I love meeting fans of my work! Its usually Witcher fans obviously, but I also get fans of other games I’ve done or of Band of Brothers for instance. The thing that is so great is their passion for the work. Their excitement is palpable and it excites me too! I’ve met some really great people over the last few years doing conventions; People I probably never would have met if it weren’t for The Witcher.
5. You’ve won several awards over the years. Just last year you won the Golden Joystick Award for Best Gaming Performance regarding your portrayal of Geralt. What was it like to win that especially for what is essentially the finale of The Witcher video game franchise?
It was actually 2016 when I won the Golden Joystick Award, so a couple years back now, but it still is one of those moments I’ll never forget. Like also winning the NAVGTR Award in the same year and being nominated for a BAFTA. To have your work recognised by organisations like these feels really wonderful. It doesn’t matter if it’s the end of Geralt’s journey that is being recognised specifically… it’s really the whole of his journey that is worth celebrating and I think awards like these are, at least partly, doing just that.
6. An element of acting and characters is that no character is yours forever so I’d love to know what you think about the live-action The Witcher series coming to Netflix and if you have any tips for Henry Cavill once he dons the threads of the White Wolf?

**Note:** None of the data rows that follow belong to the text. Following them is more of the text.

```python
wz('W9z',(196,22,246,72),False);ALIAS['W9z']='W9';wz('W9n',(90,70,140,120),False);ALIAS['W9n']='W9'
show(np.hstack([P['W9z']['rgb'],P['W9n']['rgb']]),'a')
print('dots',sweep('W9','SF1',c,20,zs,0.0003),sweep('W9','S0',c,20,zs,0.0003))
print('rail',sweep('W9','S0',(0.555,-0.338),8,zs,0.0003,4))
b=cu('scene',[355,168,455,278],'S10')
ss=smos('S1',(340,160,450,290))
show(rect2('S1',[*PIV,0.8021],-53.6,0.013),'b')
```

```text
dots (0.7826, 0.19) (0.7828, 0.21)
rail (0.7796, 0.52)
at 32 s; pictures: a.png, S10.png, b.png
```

Yes! Of course… no character is yours forever. It’s a bit true of any art of any kind. Once it is put out there for public consumption the artist has to let go and let the public have it. It’s a bit like having a child. For a parent, the process of nurturing a child as they grow is one of constantly letting go… little by little… until they can, in an ideal world, stand on their own. Art is similar. We nurture our work until it has to be given the opportunity to stand or fall on its own merits.

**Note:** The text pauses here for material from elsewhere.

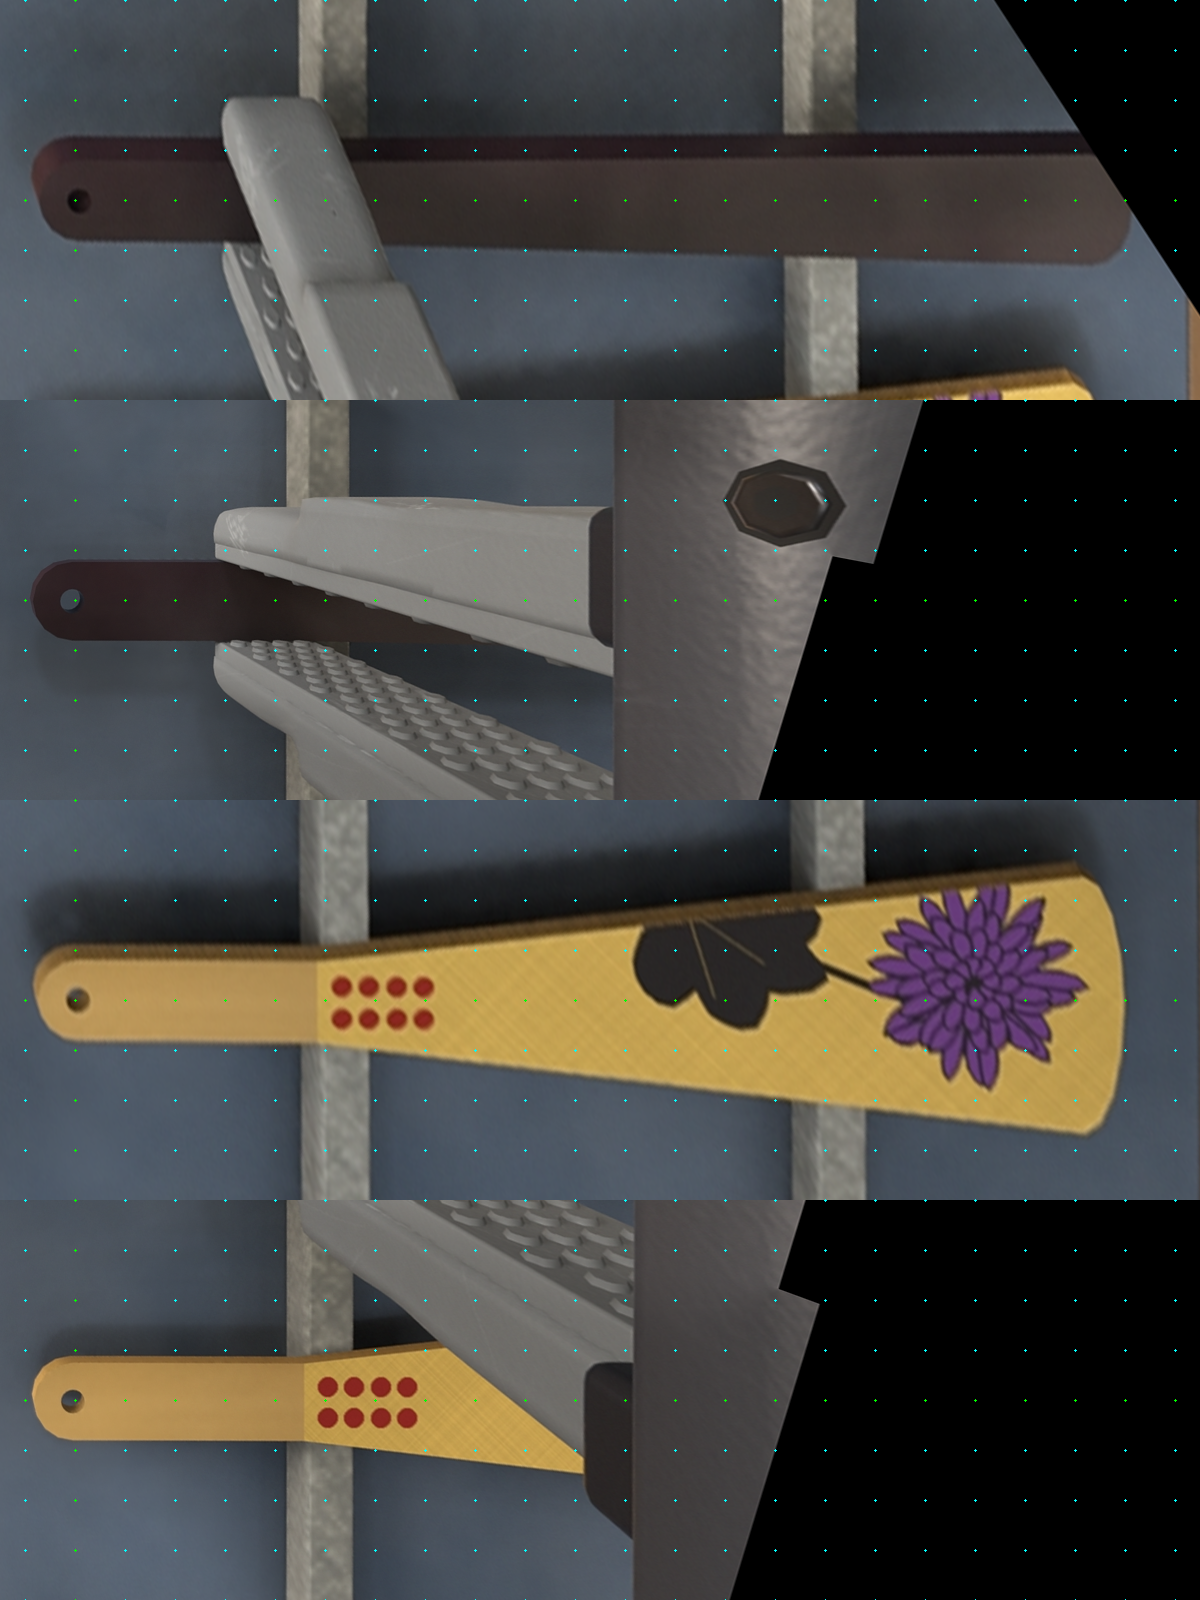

But… as to the question of Henry Cavill and the Netflix series… it will be what it will be! Henry will make Geralt his own with the support of what looks to me like a great team around him and a passion for the character based on his love of the books and video game. I have faith that the Witcher Netflix team will deliver something fans of the books and the game can appreciate and love on its own merits.
And my advice for Henry… very simply…. Have fun dude and enjoy the ride.
7. Finally, Doug, I’m not sure if you still lecture but do you think you’d leave acting behind and return to moulding young minds, swapping out your silver and steel blades for a whiteboard and markers?
Ok… firstly… I rarely used a whiteboard and markers! I preferred speaking in barely understandable metaphors and platitudes and thoroughly confusing my students until they learned out of sheer desperation to understand. Kidding. There is some truth to that statement though, as I’m sure some of my former students would attest to!
No, I no longer teach at University except for occasional one-off workshops or Guest Speaker events. My thirteen years of Uni teaching, twelve as the Course Leader, were fantastic and I may in the future return to full or part-time teaching, but for now, I’m enjoying being back in the freelance world and exploring different projects and activities.
The silver and steel blades are safe for now. 😉
So there you have it. Doug Cockle isn’t just a smooth criminal with a blade and a VO mic. He’s intelligent, funny and frankly, he looks to be one of the highlights of an already stellar line up at Dublin Comic Con 2019: Spring Edition.